Long wavelength limit of evolution of nonlinear cosmological perturbations

TL;DR

This paper develops a comprehensive nonlinear perturbation theory for cosmological models with multiple scalar fields and fluids, deriving gauge-invariant variables and formulas for long wavelength evolution, and analyzes the suppression of nonlinear parameters during slow roll.

Contribution

It introduces a new long wavelength limit formula and gauge-invariant variables for nonlinear cosmological perturbations with multiple fields and fluids, extending previous linear approaches.

Findings

Derived constraints from the momentum condition for locally homogeneous universes.

Constructed gauge-invariant perturbation variables at arbitrary nonlinear order.

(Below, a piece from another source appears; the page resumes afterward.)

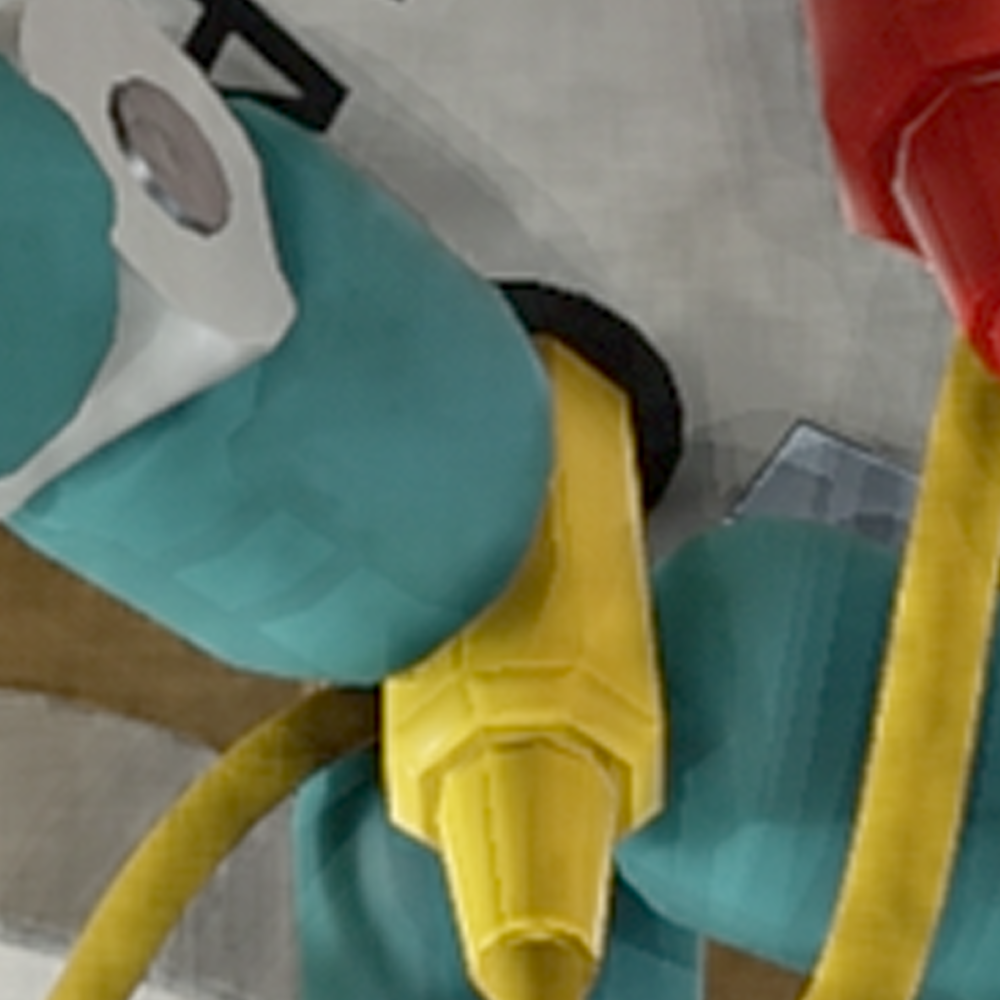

Showed nonlinear parameters like fNL and gNL are suppressed by slow roll parameters.

Abstract

In the general matter composition where the multiple scalar fields and the multiple perfect fluids coexist, in the leading order of the gradient expansion, we construct all of the solutions of the nonlinear evolutions of the locally homogeneous universe. From the momentum constraint, we derive the constraints which the solution constants of the locally homogeneous universe must satisfy. We construct the gauge invariant perturbation variables in the arbitrarily higher order nonlinear cosmological perturbation theory around the spatially flat Friedmann-Robertson-Walker universe. We construct the nonlinear long wavelength limit formula representing the long wavelength limit of the evolution of the nonlinear gauge invariant perturbation variables in terms of perturbations of the evolutions of the locally homogeneous universe. By using the long wavelength limit formula, we investigate the evolution of nonlinear cosmological perturbations in the universe dominated by the multiple slow rolling scalar fields with an arbitrary potential. The tau function and the N potential introduced in this paper make it possible to write the evolution of the multiple slow rolling scalar fields with an arbitrary interaction potential and the arbitrarily higher order nonlinear Bardeen parameter at the end of the slow rolling phase analytically. It is shown that the nonlinear parameters such as fNL and gNL are suppressed by the slow rolling expansion parameters.